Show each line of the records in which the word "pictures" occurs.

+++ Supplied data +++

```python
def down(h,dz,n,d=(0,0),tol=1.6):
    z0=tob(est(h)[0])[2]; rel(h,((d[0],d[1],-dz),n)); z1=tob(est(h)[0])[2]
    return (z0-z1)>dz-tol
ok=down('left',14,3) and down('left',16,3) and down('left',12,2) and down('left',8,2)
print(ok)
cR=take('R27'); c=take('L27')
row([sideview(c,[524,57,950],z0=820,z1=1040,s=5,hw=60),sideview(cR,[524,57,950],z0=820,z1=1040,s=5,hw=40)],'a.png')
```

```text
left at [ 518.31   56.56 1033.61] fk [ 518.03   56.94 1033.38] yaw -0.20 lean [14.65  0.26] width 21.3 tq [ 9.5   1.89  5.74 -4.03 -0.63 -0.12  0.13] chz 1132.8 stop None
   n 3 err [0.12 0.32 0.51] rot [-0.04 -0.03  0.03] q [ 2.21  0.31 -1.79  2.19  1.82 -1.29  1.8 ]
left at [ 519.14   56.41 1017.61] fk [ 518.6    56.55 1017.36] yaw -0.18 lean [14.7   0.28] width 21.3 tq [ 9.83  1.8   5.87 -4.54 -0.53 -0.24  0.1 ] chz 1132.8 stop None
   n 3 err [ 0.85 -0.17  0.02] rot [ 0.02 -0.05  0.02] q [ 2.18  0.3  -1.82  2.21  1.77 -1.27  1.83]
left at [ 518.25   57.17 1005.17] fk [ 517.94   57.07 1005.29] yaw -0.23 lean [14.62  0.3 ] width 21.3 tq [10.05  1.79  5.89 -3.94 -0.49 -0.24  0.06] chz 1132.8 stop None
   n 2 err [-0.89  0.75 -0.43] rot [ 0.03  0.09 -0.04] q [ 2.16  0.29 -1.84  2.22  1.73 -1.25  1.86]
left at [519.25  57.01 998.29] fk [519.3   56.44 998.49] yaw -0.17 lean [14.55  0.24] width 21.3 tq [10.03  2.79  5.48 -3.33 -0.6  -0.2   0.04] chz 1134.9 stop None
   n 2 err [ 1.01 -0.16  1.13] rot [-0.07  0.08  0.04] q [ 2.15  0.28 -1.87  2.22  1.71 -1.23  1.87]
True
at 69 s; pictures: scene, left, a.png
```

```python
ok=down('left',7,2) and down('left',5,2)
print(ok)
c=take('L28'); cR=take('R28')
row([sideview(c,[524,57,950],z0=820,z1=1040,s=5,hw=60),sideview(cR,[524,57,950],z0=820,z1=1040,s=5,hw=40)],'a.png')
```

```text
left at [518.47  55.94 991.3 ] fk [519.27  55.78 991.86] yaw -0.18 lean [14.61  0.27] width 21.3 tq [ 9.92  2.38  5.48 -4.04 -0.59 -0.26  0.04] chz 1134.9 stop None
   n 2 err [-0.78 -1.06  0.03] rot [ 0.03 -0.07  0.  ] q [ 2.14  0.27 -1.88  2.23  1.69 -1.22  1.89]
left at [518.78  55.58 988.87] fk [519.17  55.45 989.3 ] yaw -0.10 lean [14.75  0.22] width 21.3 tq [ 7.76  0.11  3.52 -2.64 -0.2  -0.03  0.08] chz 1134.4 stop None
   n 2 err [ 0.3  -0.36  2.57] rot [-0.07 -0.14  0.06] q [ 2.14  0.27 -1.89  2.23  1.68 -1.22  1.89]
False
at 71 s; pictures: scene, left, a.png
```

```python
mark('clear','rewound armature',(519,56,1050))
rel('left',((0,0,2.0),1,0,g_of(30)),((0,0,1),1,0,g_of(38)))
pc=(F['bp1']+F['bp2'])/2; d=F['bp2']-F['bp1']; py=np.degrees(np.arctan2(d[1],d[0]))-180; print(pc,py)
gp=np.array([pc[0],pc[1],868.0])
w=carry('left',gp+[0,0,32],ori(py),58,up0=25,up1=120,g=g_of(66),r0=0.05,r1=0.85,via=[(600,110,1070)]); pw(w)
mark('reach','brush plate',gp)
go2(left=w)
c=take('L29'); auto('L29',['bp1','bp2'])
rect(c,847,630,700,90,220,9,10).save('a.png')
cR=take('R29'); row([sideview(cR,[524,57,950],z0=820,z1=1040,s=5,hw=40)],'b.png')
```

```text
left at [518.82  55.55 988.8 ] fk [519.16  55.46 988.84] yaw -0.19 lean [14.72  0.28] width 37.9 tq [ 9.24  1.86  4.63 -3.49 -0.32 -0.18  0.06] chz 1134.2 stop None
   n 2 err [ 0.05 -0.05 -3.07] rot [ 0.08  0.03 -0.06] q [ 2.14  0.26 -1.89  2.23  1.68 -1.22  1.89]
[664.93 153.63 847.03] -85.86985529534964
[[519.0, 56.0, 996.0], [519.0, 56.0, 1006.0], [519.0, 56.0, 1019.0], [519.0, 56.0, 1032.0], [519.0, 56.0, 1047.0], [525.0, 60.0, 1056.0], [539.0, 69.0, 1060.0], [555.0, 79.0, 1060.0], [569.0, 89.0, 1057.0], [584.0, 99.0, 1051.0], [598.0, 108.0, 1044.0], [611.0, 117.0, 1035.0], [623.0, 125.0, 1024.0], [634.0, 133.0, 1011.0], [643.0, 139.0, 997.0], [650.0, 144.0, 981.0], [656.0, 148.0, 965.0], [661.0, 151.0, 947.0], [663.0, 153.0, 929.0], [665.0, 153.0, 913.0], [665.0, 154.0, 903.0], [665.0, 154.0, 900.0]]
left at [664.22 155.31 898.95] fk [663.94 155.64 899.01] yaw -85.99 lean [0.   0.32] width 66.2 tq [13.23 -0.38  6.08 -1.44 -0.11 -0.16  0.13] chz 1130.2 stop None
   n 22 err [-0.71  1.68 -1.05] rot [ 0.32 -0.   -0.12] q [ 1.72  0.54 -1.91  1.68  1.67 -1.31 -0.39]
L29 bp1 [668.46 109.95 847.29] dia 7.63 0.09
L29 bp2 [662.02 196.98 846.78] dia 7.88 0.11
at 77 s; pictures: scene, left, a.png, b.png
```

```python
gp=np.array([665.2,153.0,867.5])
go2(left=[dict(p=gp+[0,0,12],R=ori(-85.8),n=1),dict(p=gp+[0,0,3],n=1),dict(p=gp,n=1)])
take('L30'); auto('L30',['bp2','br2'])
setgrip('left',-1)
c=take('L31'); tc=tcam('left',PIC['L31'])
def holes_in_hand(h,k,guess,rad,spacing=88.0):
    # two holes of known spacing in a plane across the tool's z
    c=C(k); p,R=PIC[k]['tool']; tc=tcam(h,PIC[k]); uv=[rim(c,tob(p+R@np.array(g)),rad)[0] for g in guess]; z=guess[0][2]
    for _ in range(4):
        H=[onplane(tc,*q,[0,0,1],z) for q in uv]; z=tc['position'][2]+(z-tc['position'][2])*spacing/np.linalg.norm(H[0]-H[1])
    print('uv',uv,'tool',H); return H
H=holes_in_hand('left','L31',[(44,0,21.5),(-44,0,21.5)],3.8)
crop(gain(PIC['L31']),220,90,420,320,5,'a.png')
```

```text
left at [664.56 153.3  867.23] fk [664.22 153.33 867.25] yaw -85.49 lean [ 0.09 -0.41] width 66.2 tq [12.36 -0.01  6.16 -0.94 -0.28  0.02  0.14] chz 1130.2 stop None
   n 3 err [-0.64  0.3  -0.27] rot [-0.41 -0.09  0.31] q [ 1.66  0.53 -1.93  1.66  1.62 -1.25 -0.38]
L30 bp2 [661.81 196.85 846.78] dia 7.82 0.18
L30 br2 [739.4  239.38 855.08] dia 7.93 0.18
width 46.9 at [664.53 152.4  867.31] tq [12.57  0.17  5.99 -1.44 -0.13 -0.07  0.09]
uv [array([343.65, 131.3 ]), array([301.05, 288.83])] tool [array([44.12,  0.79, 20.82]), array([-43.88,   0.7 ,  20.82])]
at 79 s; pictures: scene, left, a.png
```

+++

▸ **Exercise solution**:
at 69 s; pictures: scene, left, a.png
at 71 s; pictures: scene, left, a.png
at 77 s; pictures: scene, left, a.png, b.png
at 79 s; pictures: scene, left, a.png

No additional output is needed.